Hepsibar · 10/02/2020 18:02

I think it can be v difficult for children/teens who are exceptional in some way and easy for others to feel insecure or "bitchy". If they were different in another way, for example, a condition which makes them stand out such as autism, no doubt they'd likely be picked on for that.

It is sad for your son but there is a lot of shifting sands in friendships at this time and also you need to be careful on how you support him without appearing overbearing (to him or these friends). Has he any friends out of school from elite sports or in school?

If you are concerned could also speak to Form Tutor at school to keep a check, ask if they could check at break and lunchtimes very discreetly.
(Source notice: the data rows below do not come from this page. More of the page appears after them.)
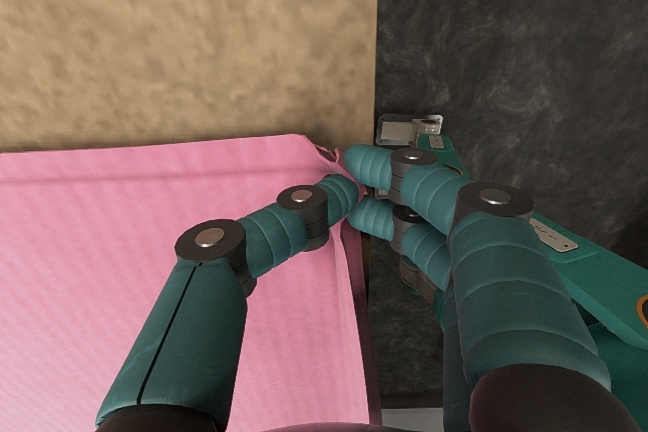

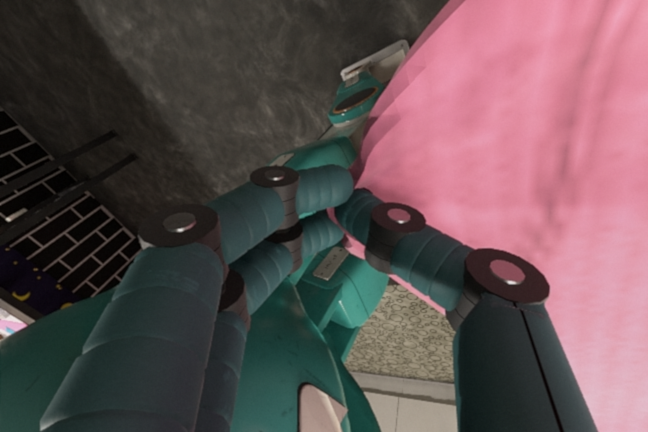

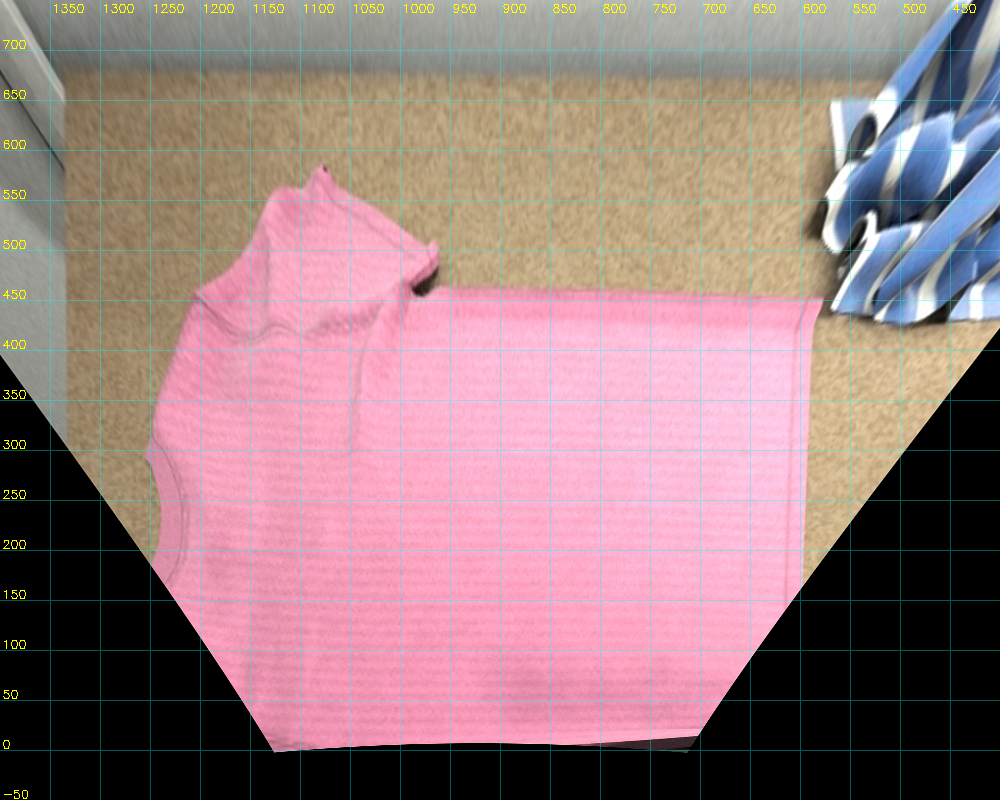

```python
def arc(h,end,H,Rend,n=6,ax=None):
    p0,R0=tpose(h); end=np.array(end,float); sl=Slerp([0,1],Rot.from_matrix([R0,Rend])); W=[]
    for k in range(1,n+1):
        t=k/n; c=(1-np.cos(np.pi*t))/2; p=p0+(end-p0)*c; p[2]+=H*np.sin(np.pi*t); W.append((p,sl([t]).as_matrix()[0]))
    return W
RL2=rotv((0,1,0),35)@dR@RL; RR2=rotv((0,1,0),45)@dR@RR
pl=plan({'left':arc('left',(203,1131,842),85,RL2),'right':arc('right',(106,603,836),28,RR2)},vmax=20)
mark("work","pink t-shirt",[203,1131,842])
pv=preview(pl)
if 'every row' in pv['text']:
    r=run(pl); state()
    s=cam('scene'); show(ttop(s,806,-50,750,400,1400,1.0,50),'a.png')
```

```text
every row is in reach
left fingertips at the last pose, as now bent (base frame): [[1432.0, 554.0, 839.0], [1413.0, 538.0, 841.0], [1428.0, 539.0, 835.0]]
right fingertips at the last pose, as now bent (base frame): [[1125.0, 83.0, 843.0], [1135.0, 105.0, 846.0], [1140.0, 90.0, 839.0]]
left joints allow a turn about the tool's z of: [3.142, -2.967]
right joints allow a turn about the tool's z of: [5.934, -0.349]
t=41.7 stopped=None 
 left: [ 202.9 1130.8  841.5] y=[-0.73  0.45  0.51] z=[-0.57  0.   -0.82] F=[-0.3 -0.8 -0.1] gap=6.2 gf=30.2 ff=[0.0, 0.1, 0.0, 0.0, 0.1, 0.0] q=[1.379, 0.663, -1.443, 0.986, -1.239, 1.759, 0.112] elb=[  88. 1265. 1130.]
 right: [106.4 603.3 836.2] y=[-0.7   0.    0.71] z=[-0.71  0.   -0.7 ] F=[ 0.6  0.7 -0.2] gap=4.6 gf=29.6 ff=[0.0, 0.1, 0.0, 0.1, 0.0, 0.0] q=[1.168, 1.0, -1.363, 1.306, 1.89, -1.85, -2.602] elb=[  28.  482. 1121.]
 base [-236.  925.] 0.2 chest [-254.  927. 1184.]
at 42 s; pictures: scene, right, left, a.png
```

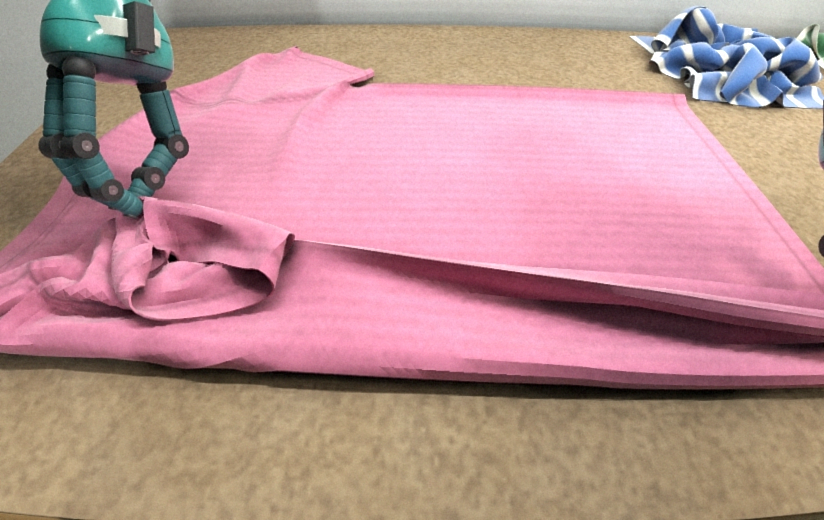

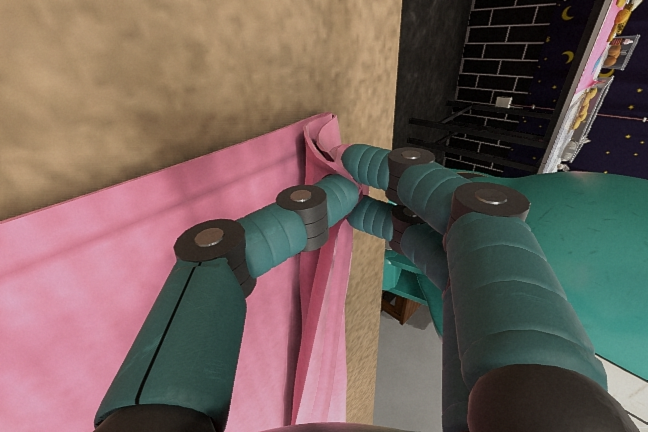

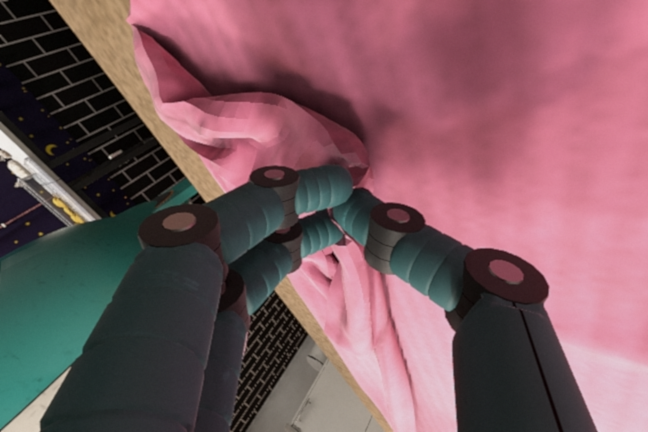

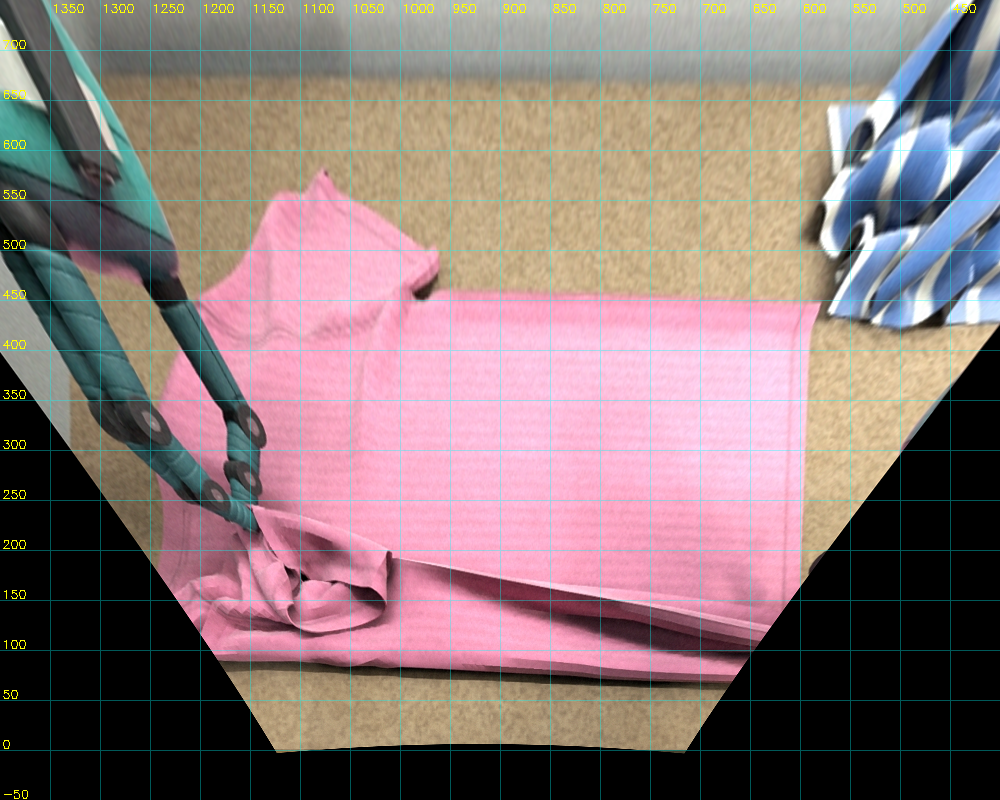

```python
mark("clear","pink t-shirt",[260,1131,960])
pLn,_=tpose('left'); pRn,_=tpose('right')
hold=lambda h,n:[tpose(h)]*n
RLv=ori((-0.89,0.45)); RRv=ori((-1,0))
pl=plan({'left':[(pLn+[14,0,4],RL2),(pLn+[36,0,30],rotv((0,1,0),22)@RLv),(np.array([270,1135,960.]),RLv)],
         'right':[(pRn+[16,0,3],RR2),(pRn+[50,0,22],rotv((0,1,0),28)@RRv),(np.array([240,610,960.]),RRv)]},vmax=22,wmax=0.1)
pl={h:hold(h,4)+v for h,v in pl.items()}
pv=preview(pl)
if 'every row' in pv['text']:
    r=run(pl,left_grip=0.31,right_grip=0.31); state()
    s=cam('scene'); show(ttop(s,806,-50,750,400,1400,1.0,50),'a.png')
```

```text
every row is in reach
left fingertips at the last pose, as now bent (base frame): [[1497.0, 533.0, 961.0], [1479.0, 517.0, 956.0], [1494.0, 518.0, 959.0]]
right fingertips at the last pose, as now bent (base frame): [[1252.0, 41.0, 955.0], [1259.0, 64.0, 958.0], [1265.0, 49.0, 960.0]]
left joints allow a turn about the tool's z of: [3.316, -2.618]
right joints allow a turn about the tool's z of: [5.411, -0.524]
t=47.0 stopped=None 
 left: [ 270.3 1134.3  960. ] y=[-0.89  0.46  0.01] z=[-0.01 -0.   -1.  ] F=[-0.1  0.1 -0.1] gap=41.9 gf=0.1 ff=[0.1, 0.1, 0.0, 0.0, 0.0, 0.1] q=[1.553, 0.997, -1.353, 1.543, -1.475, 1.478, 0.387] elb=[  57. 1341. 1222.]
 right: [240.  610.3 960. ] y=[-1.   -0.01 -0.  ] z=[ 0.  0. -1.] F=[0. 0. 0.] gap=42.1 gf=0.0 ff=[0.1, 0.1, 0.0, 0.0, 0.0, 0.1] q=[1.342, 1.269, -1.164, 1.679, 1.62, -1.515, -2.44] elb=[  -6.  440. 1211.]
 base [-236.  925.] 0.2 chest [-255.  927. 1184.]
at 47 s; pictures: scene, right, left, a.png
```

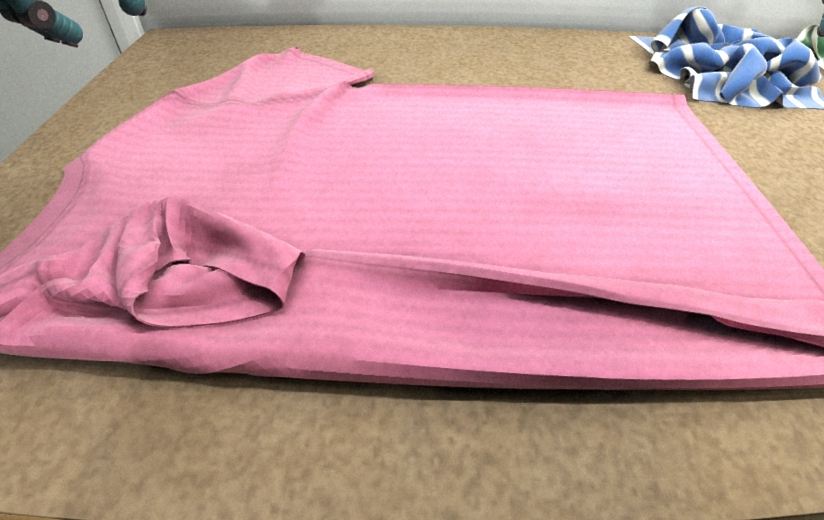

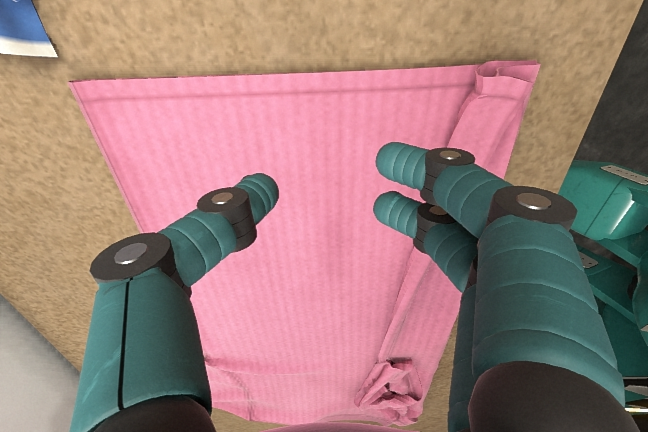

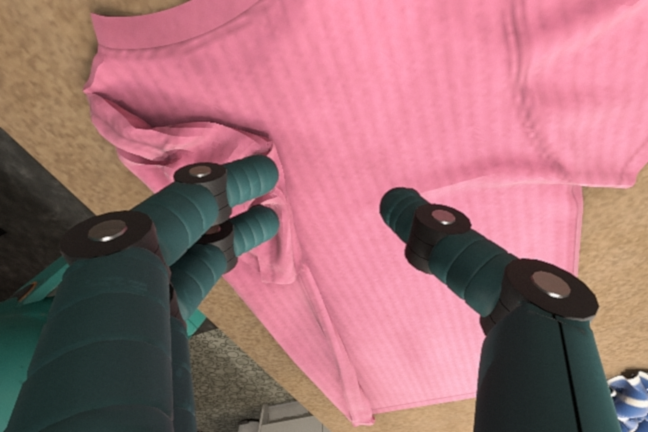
Schools often run and explore bullying in drama and look at different situations which can sometimes be helpful.

doritosdip · 10/02/2020 18:28

The Snapchat stuff is mean and petty.

It's up to him what to do about the other stuff but definitely don't get involved by contacting the mums etc

You really can't understand why they might be jealous? Even if your son doesn't brag, these boys obviously wish that they were as talented as your son. It's many sporty kids dreams to play for England, score the winning goal etc Would you do a sporting activity with a person who's miles better or would you quit because it made you feel crap?

As the others said I also suspect that this is the end of friendship and your son should make new friends. It's very normal to grow apart from your primary school friends

Northernparent68 · 11/02/2020 12:33

Are you sure your son does n’t brag to his friends ? Or maybe he takes it too seriously and is over competitive with them

GreenTulips · 11/02/2020 12:38

3 teens

None are friends with junior school kids. All made new friends.

That’s senior school for you.

BarbedBloom · 11/02/2020 14:31

Unfortunately this does happen as they get older. I used to work in a secondary school and primary friendships often drift as people grow up, change and make other friends. It could well be that the other two boys get on better or that there could be jealousy going on. Intervening won't do any good, if you try and force the other boys to invite him, I can't imagine they will be too nice to him.

I get this, I had a friend from nursery but we drifted apart in secondary. My mum was close friends with hers and must have said something as I was suddenly invited around again. The girl clearly didn't want me there, which was even worse. She would whisper to her other friends and they would all laugh while I sat in the corner. I made other friends instead.